Definition and Overview

Hysterectomy is a surgical procedure that removes the uterus. It can be complete (the entire uterus including the cervix is removed) or partial, where only the uterus is removed.

Statistics show that hysterectomy is the most commonly performed surgical procedure in the field of gynaecology, with over 600,000 operations performed annually in the United States alone.

It is important to note that undergoing hysterectomy prevents the patient from having children in the future and has a life-long effect on the patient’s hormonal balance. As an irreversible surgical treatment, it is only recommended as a last resort when other forms of treatment failed to correct the patient’s condition.

Who Should Undergo and Expected Results

This uterus removal procedure is typically recommended for patients with cancers of the female reproductive system or those who have a higher risk of developing such conditions.

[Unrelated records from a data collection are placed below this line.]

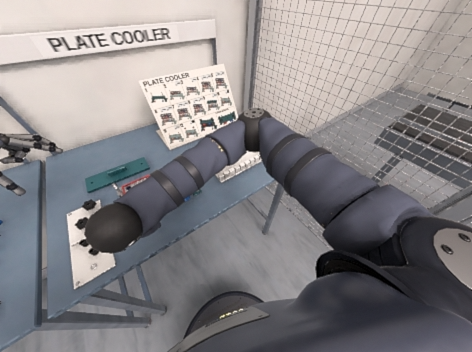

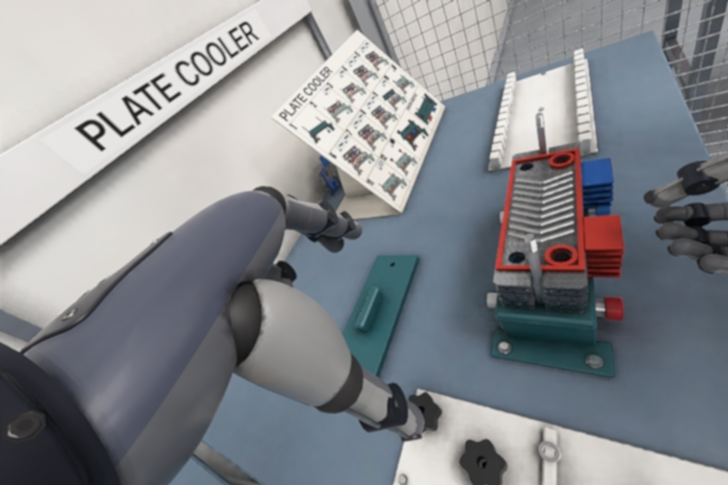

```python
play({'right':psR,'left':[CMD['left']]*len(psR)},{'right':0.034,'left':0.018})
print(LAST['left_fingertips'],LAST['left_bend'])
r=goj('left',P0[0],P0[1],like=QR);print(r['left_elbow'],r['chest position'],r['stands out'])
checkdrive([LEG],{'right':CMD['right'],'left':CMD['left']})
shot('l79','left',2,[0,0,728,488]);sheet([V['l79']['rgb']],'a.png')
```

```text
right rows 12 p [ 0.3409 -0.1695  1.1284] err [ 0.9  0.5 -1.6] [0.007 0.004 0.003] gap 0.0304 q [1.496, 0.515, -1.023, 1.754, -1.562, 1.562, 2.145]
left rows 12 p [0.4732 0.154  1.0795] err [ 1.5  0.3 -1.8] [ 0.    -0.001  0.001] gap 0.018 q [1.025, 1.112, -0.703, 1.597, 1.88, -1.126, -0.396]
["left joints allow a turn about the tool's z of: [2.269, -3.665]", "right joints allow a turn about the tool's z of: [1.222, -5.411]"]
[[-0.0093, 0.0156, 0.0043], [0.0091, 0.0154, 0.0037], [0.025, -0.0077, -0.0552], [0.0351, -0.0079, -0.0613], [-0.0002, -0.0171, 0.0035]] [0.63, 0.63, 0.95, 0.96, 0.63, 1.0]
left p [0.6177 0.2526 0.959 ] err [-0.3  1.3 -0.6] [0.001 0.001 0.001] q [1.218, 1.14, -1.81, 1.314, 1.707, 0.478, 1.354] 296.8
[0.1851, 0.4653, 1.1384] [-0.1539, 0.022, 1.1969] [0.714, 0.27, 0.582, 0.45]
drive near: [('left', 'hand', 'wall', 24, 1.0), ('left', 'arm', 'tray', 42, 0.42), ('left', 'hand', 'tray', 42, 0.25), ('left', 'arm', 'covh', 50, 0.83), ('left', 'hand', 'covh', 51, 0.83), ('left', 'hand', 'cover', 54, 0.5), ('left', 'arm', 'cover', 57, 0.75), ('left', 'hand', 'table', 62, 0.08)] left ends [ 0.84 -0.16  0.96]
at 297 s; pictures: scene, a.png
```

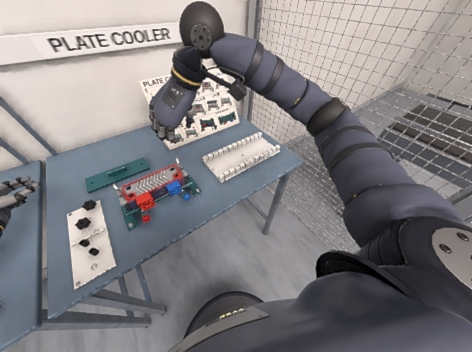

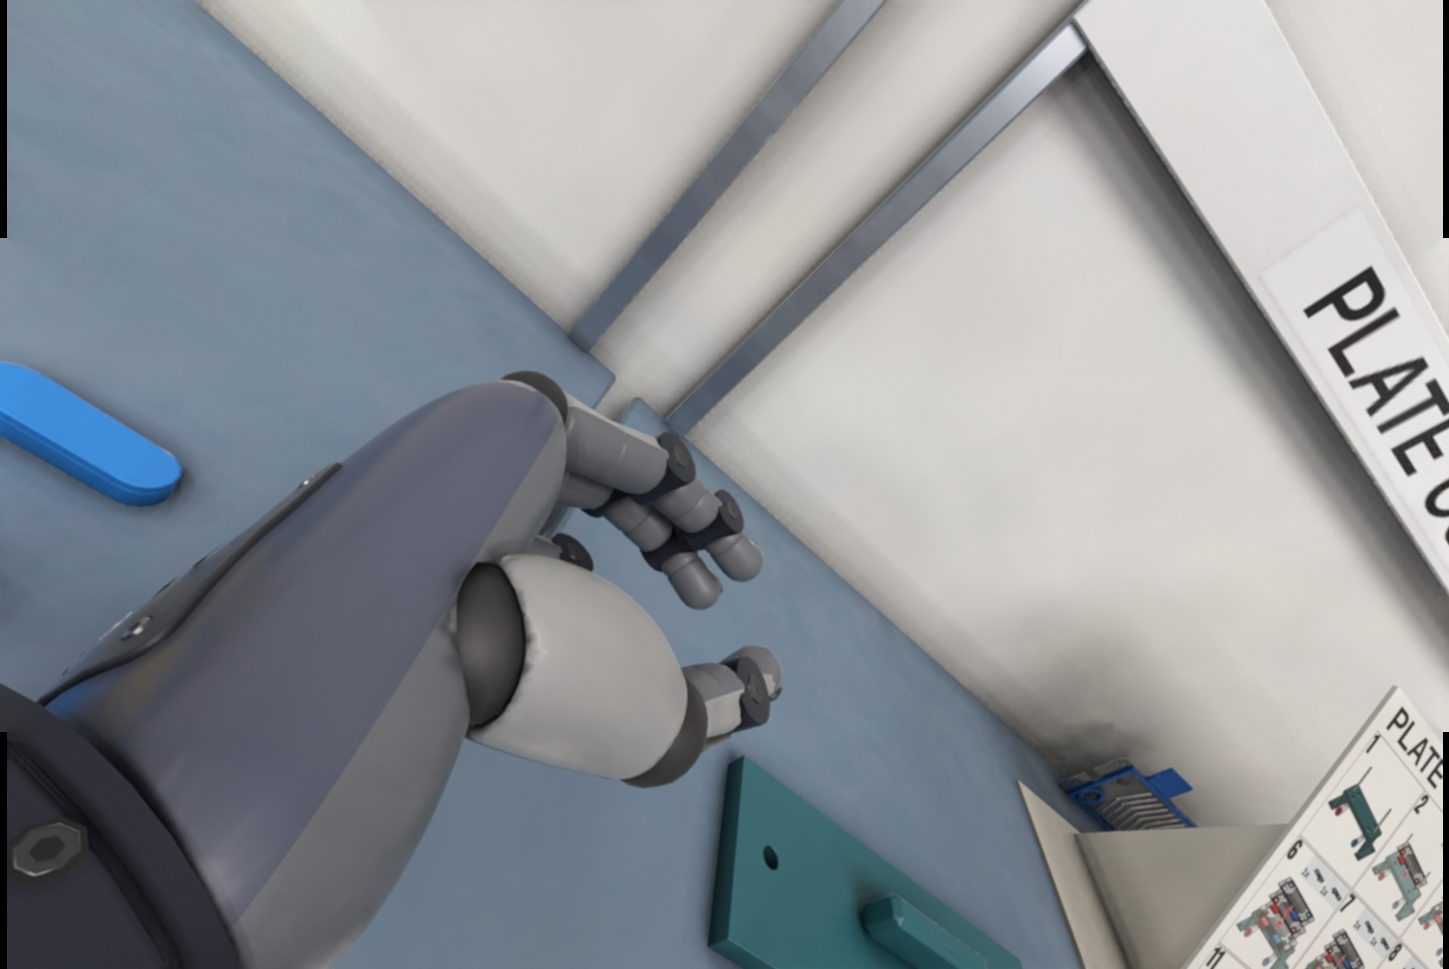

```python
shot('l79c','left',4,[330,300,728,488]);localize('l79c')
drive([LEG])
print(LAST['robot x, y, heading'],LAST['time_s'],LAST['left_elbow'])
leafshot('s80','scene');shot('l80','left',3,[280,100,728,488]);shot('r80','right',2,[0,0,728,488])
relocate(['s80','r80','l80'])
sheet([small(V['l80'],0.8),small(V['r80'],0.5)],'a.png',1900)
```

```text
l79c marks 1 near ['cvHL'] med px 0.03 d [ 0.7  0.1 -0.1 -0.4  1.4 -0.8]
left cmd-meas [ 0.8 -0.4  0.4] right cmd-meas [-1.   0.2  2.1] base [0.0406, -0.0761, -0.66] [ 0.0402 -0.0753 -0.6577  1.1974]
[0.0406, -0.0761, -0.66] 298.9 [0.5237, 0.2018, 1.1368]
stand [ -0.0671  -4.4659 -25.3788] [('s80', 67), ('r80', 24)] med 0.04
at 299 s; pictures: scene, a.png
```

These include:

  • Uterine cancer
  • Ovarian cancer
  • Cancer of the endometrium
  • Cervical cancer
    Uterus removal is also a last-resort treatment prescribed to patients with serious tumors or cysts in their reproductive organs, including fibroids growing in the uterus that cannot be treated with other forms of medication or minimally invasive procedures.

Other conditions that can be corrected with this procedure include:

  • Endometriosis
  • Adenomyosis
  • Obstetrical hemorrhage
  • Placenta praevia – A placenta that formed inside or over the birth canal
  • Placenta percreta - A placenta that grew through the uterine wall and has attached itself to surrounding organs
  • Chronic pelvic pain
  • Vaginal prolapse
    Patients undergoing gender transition (female to male) are also candidates for a uterus removal procedure to complete the transition process. In this case, hysterectomy is performed before the gender reassignment.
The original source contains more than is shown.